Der Unfall der Klägerin ist auch nicht mit dem zu 2 Ob 262/06b entschiedenen Fall vergleichbar; dieser betraf zwar ebenfalls das Abrutschen eines Fahrgastes in den Freiraum zwischen Waggon und Bahnsteig, allerdings betrug der Abstand zwischen einem Wagen der Linie U6 und der Bahnsteigkante 50 bis 60 cm, weshalb schon der geringste Fehltritt beim Ein- und Aussteigen den Sturz eines Fahrgastes in den Gleistrog zur Folge haben konnte und auch hatte.

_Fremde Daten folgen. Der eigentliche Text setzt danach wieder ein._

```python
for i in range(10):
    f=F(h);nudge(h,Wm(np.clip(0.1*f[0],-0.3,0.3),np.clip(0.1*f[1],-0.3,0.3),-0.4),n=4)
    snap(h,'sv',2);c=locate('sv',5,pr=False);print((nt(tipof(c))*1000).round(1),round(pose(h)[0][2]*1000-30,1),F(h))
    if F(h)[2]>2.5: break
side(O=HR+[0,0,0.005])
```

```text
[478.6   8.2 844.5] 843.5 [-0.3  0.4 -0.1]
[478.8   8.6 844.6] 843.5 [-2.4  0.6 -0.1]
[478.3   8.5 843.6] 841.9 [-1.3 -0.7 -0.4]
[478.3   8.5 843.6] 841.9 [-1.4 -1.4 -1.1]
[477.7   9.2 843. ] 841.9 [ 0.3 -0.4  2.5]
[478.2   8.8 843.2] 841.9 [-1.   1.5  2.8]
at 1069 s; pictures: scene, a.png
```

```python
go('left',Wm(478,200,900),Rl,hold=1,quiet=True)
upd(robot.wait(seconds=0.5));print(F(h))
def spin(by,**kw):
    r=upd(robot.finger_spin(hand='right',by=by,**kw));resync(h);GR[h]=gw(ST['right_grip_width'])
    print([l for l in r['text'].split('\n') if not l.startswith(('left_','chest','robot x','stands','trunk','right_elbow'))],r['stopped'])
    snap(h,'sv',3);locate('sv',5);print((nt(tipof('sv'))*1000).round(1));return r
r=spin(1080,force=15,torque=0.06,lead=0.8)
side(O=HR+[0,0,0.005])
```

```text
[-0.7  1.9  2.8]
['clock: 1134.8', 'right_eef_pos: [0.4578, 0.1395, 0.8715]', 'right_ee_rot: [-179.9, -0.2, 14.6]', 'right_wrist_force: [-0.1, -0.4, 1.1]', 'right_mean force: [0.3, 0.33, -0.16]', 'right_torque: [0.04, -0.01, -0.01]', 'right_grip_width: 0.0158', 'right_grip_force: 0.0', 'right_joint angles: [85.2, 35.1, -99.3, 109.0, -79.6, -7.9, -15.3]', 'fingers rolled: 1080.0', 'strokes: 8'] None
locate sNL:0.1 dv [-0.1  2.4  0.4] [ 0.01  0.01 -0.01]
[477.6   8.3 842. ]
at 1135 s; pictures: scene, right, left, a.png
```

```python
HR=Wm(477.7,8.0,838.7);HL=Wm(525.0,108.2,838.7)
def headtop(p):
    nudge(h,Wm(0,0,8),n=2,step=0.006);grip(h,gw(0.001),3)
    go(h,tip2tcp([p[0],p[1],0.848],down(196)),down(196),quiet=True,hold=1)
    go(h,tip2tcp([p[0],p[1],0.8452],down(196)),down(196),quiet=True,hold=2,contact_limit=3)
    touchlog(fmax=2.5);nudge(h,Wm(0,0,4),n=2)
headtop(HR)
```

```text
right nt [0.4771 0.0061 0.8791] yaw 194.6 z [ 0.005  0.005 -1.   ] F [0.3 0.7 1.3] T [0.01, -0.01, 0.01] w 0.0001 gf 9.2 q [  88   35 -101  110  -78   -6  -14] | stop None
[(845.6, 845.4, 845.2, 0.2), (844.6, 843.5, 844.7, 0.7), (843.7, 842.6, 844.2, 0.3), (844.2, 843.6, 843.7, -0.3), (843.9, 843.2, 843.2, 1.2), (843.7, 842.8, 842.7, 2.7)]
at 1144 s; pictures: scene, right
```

5. Dieses Ergebnis wäre aber nicht mehr gerechtfertigt, wenn sich tatsächlich - wie von der Klägerin behauptet - schon in der Vergangenheit in älteren U-Bahnstationen mit bauartbedingten größeren Spaltbreiten ähnliche Vorfälle ereignet haben vergleiche 2 Ob 262/03y = ZVR 2005/34). War nämlich die Gefahr des Abrutschens aufgrund vergleichbarer Vorfälle in der Vergangenheit für die verkehrssicherungspflichtige Betriebsunternehmerin erkennbar, wären zusätzliche Sicherungsmaßnahmen in zumutbarem Ausmaß (wie sie auch in der Folge veranlasst wurden) indiziert gewesen. Zu diesem Thema hat das Erstgericht aber keine ausreichend konkreten Feststellungen getroffen, welche eine rechtliche Wertung, ob es sich dabei um vergleichbare oder ähnliche, zu weiteren Sicherungsmaßnahmen verpflichtende Vorfälle handelte, zuließen. Wirft die Revision in diesem Zusammenhang dem Berufungsgericht einen Verfahrensmangel durch Nichtübernahme erstinstanzlicher Feststellungen vor, sind diese Ausführungen als Geltendmachung sekundärer Verfahrensmängel inhaltlich der rechtlichen Beurteilung und nicht dem Revisionsgrund der Mangelhaftigkeit zuzuordnen. Die vorinstanzlichen Entscheidungen waren somit im spruchgemäßen Umfang aufzuheben.

Das Erstgericht wird im fortgesetzten Verfahren jene Vorfälle, die sich nach dem Vorbringen der Klägerin im Zusammenhang mit dem Abrutschen von Fahrgästen in derartige Spaltbreiten ereignet haben, konkret zu beschreiben haben. Um das Kriterium der „Vergleichbarkeit" oder „Ähnlichkeit" derartiger Ereignisse mit dem Unfall der Klägerin zu erfüllen, kann es entgegen dem Vorbringen der Beklagten nicht auf die Übereinstimmung sämtlicher Details des Unfallherganges ankommen, etwa ob Kinder oder von Statur und Alter her mit der Klägerin vergleichbare Erwachsene betroffen waren oder sich der Unfall beim Ein- oder Aussteigen ereignet hat.

Die Kostenentscheidung gründet sich auf Paragraph 52, ZPO.